The figure (Greek schema, Latin figura) is an entirely different thing: it is indeed a stylistic device that uses groups of words (verba collocata; Cicero, Orator 80) instead of individual words. There are schemata lexeos (figurae verborum) and schemata dianoias (figurae sententiae); the former include, among other things, the polysyndeton, and the latter are represented by, for example, anthitheses and rhetorical questions.

A: It is the logic manuals that discuss the polysemous single sounds we call puns, referring to them as homonyms, ambiguous words, or equivocals [154].

R: This passage, I am sorry to say, contains quite an number of terminological problems. The most obvious being that single sounds are regarded as "polysemous." Would it not be terminologically helpful to differentiate between homonymous and polysemous?

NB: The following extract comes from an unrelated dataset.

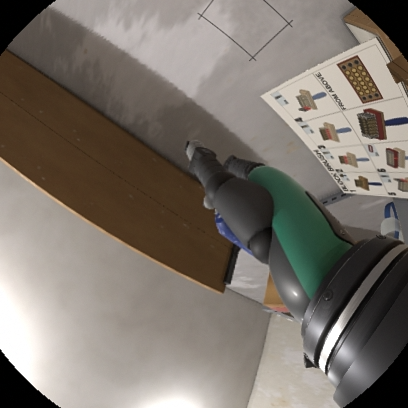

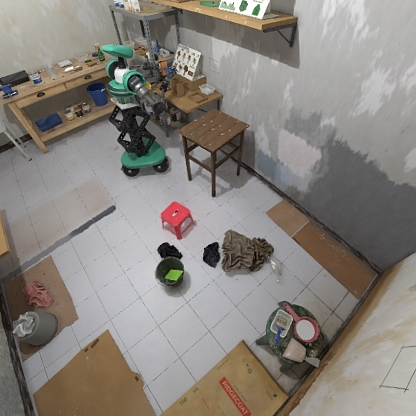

[→page 298] A: If the exclusion of puns from ordinary language can be assigned to any single authority, it would have to be the critic and lexicographer Samuel Johnson [149].

R: Dr. Johnson's literary criticism bears witness to classicist aesthetics. Ingenious, homonymic wordplay did not go out with Shakespeare but it did go, indeed, against the grain of classicist critics of all ages as did the dark metaphor or catachresis, with which paronomasia (if worth the name and not a mere jingle) has much in common. So, as there is a clear line of demarcation dividing trivial from meaningful paronomasia, there is a similar one dividing "mannerist" from "classicist" taste. This comes to the fore most clearly in the Augustan age, but it is not at all restricted to this or any other period. Besides, the rejection of puns and their "exclusion … from ordinary language" would seem to be something that should be discussed against the background of the history of human thought and the use of language rather than within the framework of lexicography (regardless of whether its approach is prescriptive or descriptive). Representatives of classicist periods, who emphasize the priority of "rules," always tend to see any display of spontaneity from their own point of view. For example, Gottsched made every effort to banish the harlequin from the stage—but return he did.